An experiment in a room with a 21 ft. ceiling yielded a savings of 23.5% with the use of axial destratification fans.

=== High-volume low-speed (HVLS) fans ===
Because of their size, HVLS fans are normally installed in new construction, rather than retrofits, as the roof structure may have to be redesigned to accommodate the increased weight and size. It's not uncommon to require the relocation of lights, due to strobing as large fan blades pass under them, and sprinkler systems, which typically require unobstructed access to the floor to meet fire code. When used in the summer to encourage evaporative cooling, HVLS fans are run forward, blowing air at the floor. When used for destratification in the winter, the fans are run in reverse, blowing air towards ceiling which then circulates around the room. The height at which HVLS fans can be effective is limited compared to axial destratification fans.

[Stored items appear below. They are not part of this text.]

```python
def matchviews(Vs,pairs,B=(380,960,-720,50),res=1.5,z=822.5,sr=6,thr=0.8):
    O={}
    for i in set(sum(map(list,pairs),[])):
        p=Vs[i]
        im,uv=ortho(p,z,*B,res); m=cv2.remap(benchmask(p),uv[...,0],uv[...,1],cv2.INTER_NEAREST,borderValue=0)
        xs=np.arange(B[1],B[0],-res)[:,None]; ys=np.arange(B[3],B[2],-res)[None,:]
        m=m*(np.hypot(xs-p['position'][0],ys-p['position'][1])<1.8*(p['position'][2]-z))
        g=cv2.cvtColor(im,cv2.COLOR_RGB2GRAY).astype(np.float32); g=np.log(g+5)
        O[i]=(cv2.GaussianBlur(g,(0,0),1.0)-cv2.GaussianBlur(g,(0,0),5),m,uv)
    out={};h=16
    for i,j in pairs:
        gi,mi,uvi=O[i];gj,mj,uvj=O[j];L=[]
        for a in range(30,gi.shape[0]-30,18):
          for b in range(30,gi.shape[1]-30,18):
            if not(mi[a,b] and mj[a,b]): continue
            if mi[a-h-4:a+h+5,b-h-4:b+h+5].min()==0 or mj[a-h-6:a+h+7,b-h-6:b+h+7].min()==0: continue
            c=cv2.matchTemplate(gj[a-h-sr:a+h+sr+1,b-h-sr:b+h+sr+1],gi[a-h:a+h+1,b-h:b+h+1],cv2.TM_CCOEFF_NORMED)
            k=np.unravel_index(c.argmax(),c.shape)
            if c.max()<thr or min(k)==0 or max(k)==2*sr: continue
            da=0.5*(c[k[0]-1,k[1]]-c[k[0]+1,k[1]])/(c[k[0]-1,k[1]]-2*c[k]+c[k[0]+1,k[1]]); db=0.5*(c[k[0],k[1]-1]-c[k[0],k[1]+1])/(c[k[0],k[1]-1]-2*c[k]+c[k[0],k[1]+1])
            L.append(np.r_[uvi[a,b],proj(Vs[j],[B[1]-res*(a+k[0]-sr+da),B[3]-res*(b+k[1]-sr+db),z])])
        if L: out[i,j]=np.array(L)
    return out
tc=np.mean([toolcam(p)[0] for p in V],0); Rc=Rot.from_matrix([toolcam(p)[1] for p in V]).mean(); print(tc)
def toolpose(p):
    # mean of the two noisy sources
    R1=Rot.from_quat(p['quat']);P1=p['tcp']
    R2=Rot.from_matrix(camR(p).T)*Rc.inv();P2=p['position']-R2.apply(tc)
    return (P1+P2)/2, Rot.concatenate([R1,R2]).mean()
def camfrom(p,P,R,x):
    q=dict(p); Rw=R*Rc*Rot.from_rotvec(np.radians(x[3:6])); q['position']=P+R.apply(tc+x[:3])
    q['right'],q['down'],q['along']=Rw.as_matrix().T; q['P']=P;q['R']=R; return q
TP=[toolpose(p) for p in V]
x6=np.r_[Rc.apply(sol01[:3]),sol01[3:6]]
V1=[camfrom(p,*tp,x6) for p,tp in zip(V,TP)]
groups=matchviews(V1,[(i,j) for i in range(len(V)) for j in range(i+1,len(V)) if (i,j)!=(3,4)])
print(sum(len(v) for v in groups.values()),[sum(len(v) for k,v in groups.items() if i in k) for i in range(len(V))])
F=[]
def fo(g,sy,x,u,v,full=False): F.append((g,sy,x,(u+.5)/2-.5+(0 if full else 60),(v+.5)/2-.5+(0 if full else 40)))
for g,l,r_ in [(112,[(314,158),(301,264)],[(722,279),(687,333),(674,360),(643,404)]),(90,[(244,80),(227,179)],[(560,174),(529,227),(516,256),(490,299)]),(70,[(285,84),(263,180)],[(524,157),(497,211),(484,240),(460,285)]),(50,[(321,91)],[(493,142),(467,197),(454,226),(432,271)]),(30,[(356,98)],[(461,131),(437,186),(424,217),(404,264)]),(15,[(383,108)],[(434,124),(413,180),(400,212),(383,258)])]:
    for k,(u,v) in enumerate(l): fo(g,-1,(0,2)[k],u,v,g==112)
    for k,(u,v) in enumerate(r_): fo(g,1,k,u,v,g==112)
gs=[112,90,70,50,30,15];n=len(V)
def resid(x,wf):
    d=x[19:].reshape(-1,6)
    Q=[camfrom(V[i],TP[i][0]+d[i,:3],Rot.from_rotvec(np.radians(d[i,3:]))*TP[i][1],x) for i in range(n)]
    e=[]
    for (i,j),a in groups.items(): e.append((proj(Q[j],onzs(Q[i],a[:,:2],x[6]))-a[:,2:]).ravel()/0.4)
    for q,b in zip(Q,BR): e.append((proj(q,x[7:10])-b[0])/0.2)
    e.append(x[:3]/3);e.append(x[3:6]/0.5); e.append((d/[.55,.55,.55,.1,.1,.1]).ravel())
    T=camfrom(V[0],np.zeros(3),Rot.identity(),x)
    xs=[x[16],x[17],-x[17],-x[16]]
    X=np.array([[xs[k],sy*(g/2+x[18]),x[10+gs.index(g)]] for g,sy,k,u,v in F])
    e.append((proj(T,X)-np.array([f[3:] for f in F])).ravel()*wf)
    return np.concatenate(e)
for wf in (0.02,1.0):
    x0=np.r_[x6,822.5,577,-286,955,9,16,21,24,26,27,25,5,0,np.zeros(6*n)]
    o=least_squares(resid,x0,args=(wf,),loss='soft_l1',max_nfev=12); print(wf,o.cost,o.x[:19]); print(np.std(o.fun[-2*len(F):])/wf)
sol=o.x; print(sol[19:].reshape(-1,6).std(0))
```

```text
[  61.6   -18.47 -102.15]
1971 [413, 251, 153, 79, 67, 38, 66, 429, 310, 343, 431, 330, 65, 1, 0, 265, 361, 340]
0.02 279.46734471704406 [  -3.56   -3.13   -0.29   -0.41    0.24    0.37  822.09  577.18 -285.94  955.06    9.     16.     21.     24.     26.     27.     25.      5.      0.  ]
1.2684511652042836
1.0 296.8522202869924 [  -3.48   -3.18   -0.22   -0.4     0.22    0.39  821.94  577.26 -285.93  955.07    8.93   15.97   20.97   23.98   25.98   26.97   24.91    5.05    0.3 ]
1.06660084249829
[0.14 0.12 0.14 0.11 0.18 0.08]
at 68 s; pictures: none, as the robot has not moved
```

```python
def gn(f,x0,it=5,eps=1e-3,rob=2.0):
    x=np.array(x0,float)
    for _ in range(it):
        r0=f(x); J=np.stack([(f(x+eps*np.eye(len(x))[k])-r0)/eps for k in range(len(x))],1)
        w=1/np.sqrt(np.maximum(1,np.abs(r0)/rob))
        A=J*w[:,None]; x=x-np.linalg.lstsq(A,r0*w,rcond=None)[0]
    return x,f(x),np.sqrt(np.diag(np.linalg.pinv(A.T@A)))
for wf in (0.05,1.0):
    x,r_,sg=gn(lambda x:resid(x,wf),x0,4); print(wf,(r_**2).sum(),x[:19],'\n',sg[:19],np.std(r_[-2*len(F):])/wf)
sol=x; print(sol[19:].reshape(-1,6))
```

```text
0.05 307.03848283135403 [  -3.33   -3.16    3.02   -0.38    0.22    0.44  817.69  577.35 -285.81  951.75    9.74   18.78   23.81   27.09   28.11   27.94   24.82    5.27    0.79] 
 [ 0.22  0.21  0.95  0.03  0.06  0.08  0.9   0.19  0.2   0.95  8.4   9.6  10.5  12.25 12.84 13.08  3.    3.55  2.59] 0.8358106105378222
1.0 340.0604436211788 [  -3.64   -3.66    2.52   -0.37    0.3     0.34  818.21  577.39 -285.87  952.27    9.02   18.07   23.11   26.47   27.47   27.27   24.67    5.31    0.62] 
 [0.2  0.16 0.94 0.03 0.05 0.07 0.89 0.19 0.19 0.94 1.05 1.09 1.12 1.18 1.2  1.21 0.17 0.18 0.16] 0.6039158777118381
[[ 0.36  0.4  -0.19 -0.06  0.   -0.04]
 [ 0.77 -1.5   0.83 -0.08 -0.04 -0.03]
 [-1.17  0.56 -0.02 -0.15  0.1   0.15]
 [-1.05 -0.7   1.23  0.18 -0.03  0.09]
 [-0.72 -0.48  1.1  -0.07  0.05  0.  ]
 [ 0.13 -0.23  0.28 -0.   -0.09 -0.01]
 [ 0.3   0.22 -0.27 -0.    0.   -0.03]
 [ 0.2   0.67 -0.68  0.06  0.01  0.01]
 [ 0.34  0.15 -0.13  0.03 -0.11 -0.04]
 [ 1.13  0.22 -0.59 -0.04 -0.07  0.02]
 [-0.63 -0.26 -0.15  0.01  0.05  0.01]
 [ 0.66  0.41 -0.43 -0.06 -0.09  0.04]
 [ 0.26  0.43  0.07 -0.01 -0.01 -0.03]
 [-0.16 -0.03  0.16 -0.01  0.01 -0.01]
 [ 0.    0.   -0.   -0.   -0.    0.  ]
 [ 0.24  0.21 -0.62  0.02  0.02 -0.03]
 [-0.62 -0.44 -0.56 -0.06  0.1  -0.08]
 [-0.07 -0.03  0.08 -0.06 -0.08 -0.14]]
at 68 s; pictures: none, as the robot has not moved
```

== Benefits of destratification ==

This method has the most benefits through its application in the heating, ventilation, and air conditioning (HVAC) industry and in heating and cooling for buildings and it has been found that "stratification is the single biggest waste of energy in buildings today."

=== For reducing energy consumption ===
By incorporating thermal destratification technology into buildings, energy requirements are reduced as heating systems are no longer over-delivering in order to constantly replace the heat that rises away from the floor area, by redistributing the already heated air from the unoccupied ceiling space back down to floor level, until temperature equalisation is achieved. With regards to cooling destratification systems ensure the cooled air supplied is circulated fully and distributed evenly throughout internal environments, eliminating hot and cold spots and satisfying thermostats for longer periods of time. As a result, destratification technology has great potential for carbon emission reductions due to the reduced energy requirement, and is in turn capable of cutting costs for businesses, sometimes by up to 50%. This is supported by The Carbon Trust which recommends destratification in buildings as one of its top three methods to reduce carbon dioxide emissions.

=== For comfort ===
Destratification naturally increases air movement at the floor, reducing "hot spots" and "cold spots" in a room. It can be used in typically cold areas, like grocery store freezer cases, to warm patrons shopping nearby. In addition, air movement from destratification fans can be used to help meet ASHRAE Standard 62.1 by increasing the amount of air movement at the floor.